Разные отношения ваши, на имя государственного канцлера писанные, мне поднесены были. Известие о делах персидских, между оными находящееся, вам от генерал-майора Завалишина доставленное, заслуживает особливое внимание и показует, что чем быстрее будет течение происшествий, имеющих покорить Российской империи страны, орошаемые Курою и Араксом, тем благонадежнее успех сих предприятий наших. Деятельность ваша и усердие служат мне залогом, что вы не упустите воспользоваться обстоятельствами, нудящими ныне Баба-хана пещись о сохранении собственной его власти и сокровищей, и тем самым отвлекающим внимание его от Адербейджана и областей, по западному берегу Каспийского моря лежащих, чтобы довершить предначатое и постановить в крае сем твердую ногу, прежде нежели владетель сей в состоянии будет представить тому препоны. Если для совершения оного потребным найдете вы усилить себя войском и денежным пособием, донесите мне о том и будьте уверены, что все, что возможно, вам доставлено будет без отлагательства».
Устроивши в Елисаветполе временной лазарет для раненых, для лечения которых выписаны были доктора из Тифлиса, и оставивши в Елисаветполе шефа 17-го егерского полка, полковника Карягина, с полком для обороны как крепости, так и всего владения[210]
, сам князь Цицианов спешил в Тифлис для окончания переговоров с Соломоном II, царем Имеретинским.Глава 10
Пока продолжалась неудачная поездка князя Леонидзе в Санкт-Петербург, вблизи Имеретин произошли весьма важные события: там пала Ганжинская крепость, взятая штурмом русскими войсками. Известие о падении Ганжи так потрясло соседей Грузии, что большая часть ханов считала своею обязанностью отправить посольства к князю Цицианову с разными заявлениями, преимущественно выражавшими кротость, смирение и кажущуюся готовность исполнить желание русского правительства. В числе озадаченных падением Ганжи был и имеретинский царь Соломон, еще более струсивший, когда узнал о приближении Кавказского гренадерского полка к границам его владений и получил известие, что сам главнокомандующий в непродолжительном времени прибудет в Сурам, находившийся всего в 50 верстах от границ Имеретин.
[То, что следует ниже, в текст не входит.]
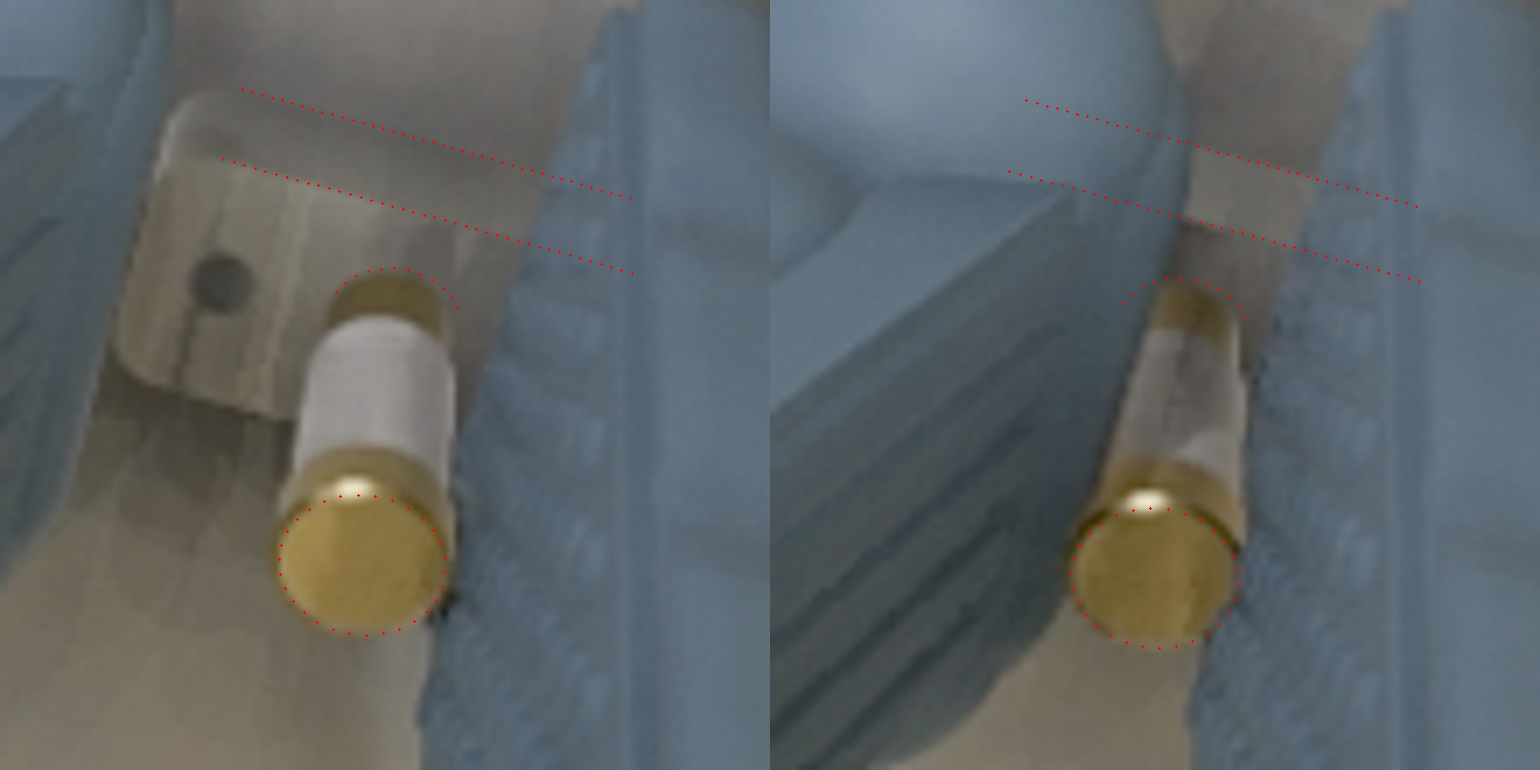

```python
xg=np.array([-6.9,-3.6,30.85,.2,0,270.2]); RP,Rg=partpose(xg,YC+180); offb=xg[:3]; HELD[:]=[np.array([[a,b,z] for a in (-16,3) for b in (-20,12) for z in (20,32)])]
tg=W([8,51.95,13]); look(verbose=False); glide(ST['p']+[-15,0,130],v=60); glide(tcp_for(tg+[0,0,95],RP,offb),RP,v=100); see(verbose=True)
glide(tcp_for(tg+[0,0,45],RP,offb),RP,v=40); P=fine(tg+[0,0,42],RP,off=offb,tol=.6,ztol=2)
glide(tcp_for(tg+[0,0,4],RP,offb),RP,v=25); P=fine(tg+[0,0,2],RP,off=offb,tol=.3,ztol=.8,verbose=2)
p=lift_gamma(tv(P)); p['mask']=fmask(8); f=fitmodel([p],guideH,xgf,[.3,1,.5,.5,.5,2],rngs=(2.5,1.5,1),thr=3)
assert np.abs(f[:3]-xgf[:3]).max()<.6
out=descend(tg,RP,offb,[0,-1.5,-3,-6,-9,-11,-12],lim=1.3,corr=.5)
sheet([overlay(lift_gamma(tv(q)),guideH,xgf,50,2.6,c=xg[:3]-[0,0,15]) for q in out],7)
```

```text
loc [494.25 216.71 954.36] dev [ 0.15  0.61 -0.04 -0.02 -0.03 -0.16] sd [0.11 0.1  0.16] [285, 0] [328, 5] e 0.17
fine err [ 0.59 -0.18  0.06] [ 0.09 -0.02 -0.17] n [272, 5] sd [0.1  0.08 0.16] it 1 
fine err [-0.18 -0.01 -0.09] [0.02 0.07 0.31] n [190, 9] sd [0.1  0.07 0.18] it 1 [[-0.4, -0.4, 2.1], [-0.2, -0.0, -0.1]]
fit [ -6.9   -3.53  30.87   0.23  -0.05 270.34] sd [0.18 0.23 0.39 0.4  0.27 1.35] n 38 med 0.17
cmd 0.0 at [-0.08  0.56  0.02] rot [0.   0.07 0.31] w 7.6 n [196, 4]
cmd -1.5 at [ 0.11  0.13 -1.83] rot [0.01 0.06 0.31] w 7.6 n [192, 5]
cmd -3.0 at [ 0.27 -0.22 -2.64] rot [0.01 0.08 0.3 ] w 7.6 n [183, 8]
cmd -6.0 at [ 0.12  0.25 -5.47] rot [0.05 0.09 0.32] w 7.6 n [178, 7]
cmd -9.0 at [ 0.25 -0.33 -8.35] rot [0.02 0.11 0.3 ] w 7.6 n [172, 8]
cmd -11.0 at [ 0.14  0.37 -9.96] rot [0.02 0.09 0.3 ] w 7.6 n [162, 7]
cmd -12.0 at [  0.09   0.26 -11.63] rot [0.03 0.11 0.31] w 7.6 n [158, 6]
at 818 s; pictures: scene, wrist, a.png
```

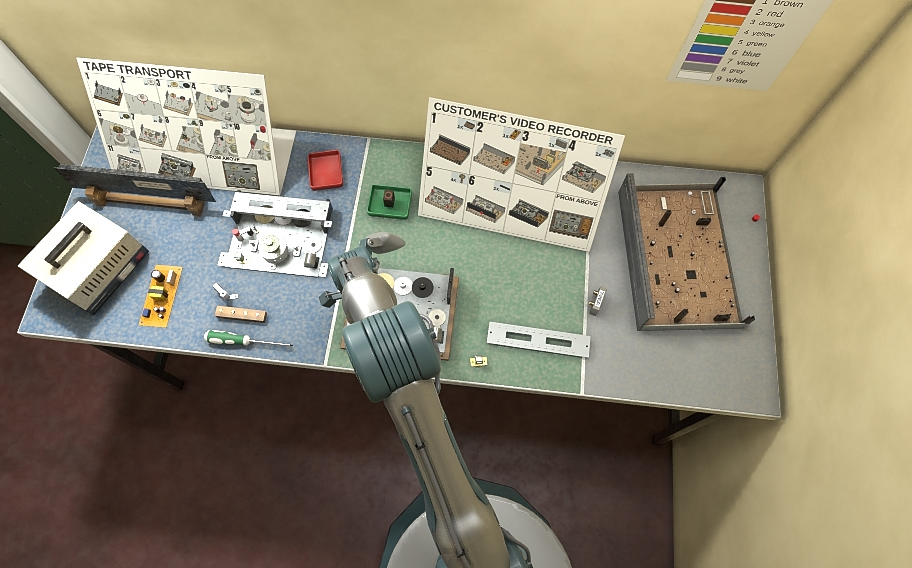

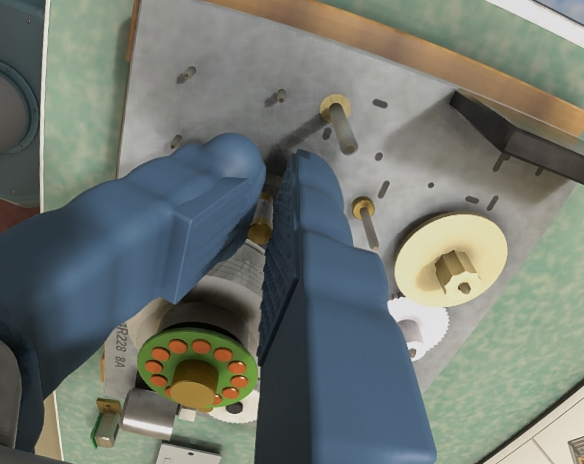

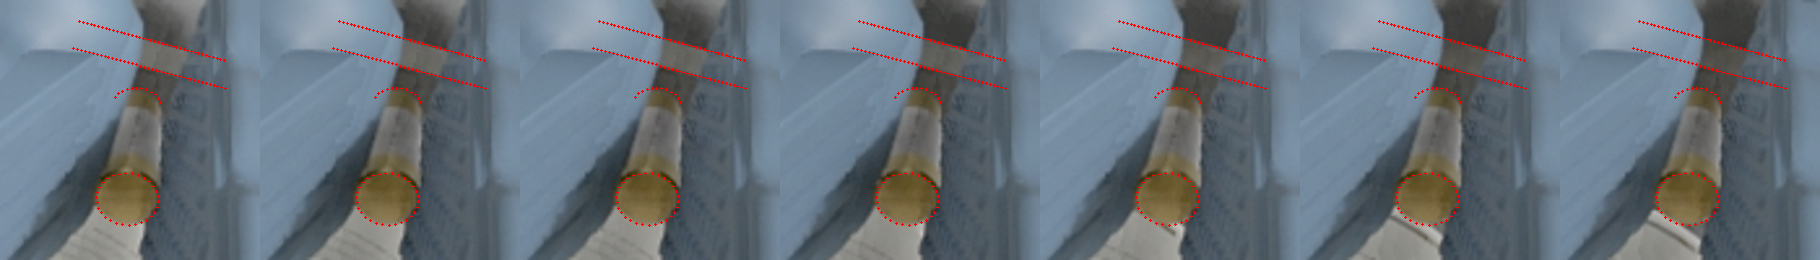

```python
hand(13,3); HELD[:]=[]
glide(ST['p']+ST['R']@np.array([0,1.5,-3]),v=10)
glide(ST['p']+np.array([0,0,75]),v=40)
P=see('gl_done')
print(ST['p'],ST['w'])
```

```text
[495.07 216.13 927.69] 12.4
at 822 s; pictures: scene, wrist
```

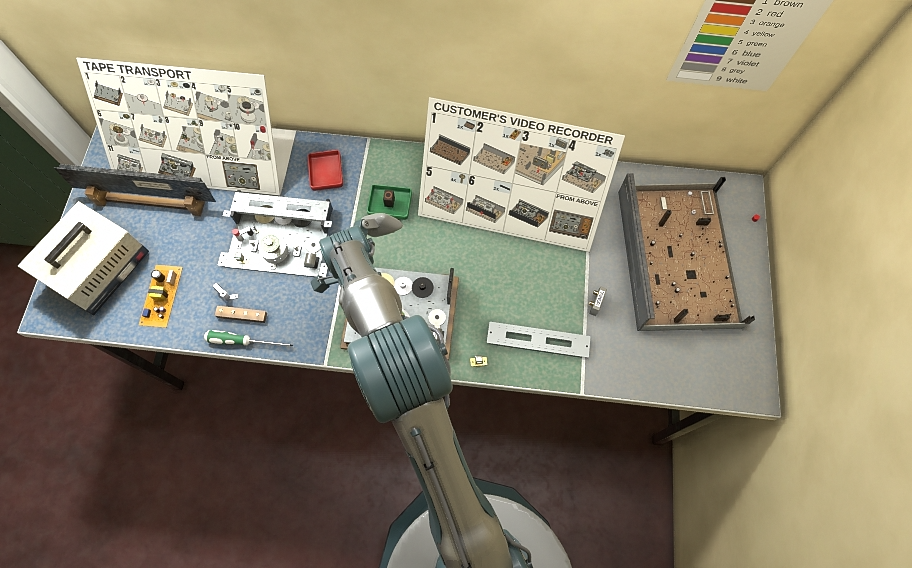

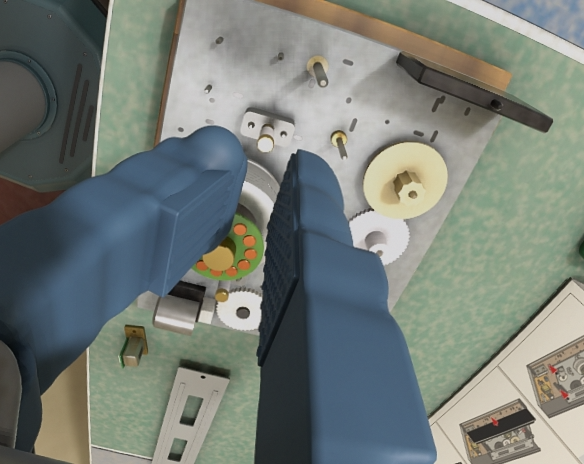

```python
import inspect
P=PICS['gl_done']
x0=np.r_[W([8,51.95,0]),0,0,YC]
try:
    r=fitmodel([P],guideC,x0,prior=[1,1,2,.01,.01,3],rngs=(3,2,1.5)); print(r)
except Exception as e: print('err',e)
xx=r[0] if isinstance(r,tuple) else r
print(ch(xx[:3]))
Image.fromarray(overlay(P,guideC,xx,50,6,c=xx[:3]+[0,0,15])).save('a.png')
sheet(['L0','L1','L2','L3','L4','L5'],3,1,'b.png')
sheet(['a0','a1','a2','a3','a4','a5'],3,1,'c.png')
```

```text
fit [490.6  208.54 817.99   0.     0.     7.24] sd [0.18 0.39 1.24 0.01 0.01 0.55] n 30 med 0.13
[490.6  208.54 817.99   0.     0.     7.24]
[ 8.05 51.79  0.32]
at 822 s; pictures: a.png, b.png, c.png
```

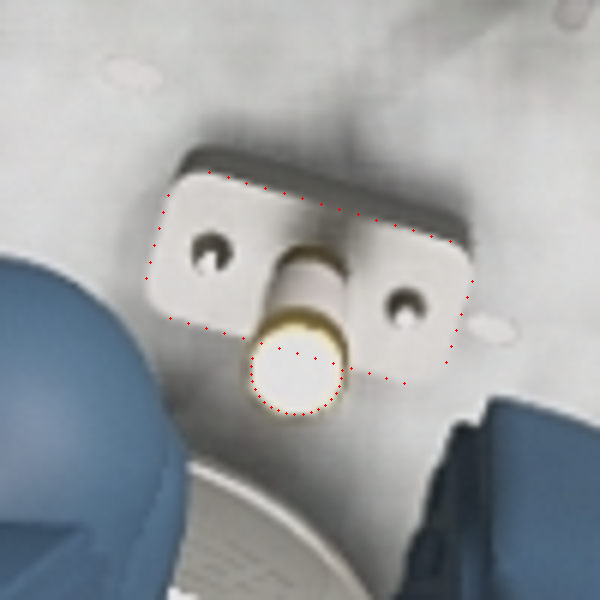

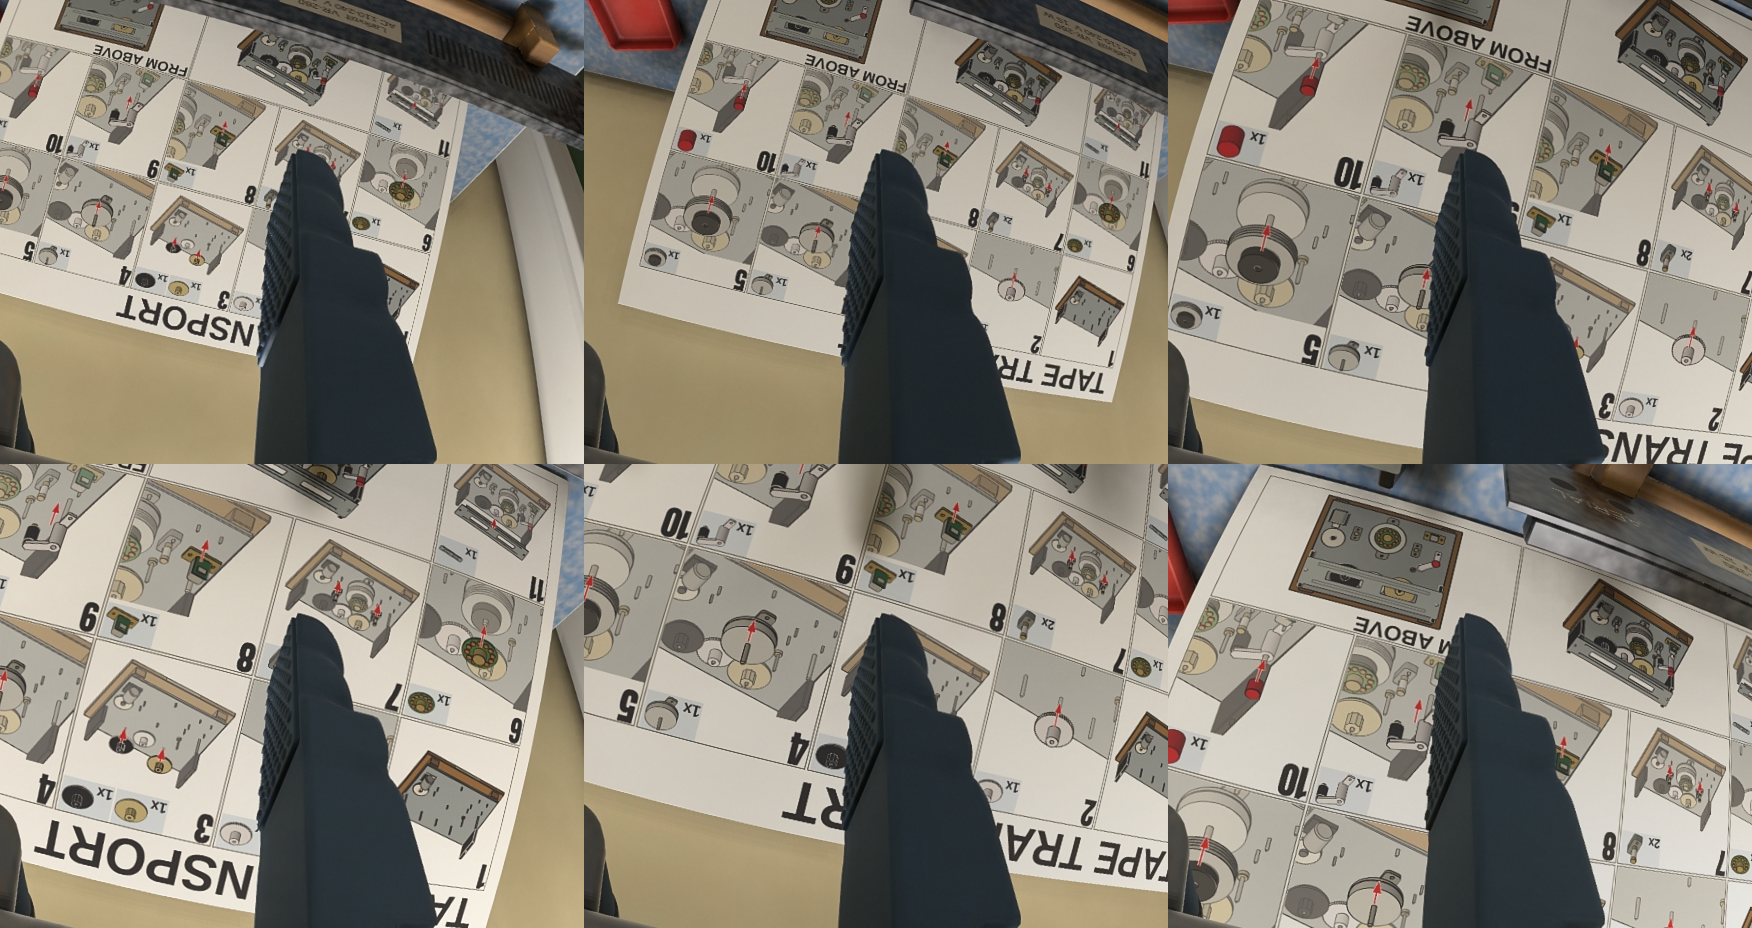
Хотя поездка князя Цицианова и не состоялась, но одно только обещание побывать в Сураме имело уже значительное влияние на ход дела. Соломон стал теперь прибегать к помощи всех, кого только мог привлечь на свою сторону, и приискивать таких лиц, которые могли бы заступиться за него и замолвить доброе слово князю Цицианову[211]
. Многие грузинские князья были употреблены для этой цели царем Имеретинским, и нельзя сказать, что безуспешно, потому что главнокомандующий не отвергал их исканий. По просьбе задобренных Соломоном лиц князь Цицианов вошел как бы насильно в переписку с князем Кайхосро Церетели, первым любимцем и сардаром царя, которому, под видом откровенности, писал, что получил повеление силою покорить Имеретинское царство. Главнокомандующий раскрывал перед Церетели всю гибель, которую готовит себе Соломон своим упорством, и все благополучие и блаженство, которого он может достигнуть обратным поведением и чистосердечным раскаянием.«Должен вам сказать, – писал князь Цицианов Кайхосро Церетели[212]
, – что буря угрожает Имеретин с севера, но она может отвращена быть одною покорностью его высочества царя Соломона имеретинского, и тогда все будет окончено миролюбив, воссияет солнце яснее прежнего над царством Имеретинским; тогда царствование царя Соломона имеретинского не помутится ни на единый час его жизни, которая и сединою украсится на его безвредном престоле, в чем Бога живого беру в поручительство.Наконец, не должен утаить перед вашим сиятельством и того, что нужнее всего его высочеству закрыть уши от здешних грузинских беспокойных вестников и не ставить себе грузинских царевичей примером, ибо девять совместников к грузинскому престолу на пагубу разоренной земли и древней по православию оставить было не можно, хотя мера сия противна была человеколюбивому и милосердому сердцу его императорского величества всемилостивейшего государя моего, хотя мера сия есть противоречуща правилам Всероссийской империи, не прикосновенным коварству и обманам».
Письменные переговоры не мешали другим, веденным изустно. Шестидесятилетний грузинский князь Георгий Абашидзе, до самой присяги имеретинского царя, не сходил с лошади, поминутно ездя в Кутаис и обратно, для изустных переговоров с обеими сторонами. Он был тестем князя Церетели, и потому употреблен князем Цициановым для переговоров. Соломон говорил, что если будет удостоверен, что останется царем, тогда он согласится на все условия. Главнокомандующий в ответ на это требовал, чтобы царь к приезду его в Сурам выслал князя Кайхосро Церетели с поздравлением о взятии Ганжи и с полномочием вести переговоры о подданстве.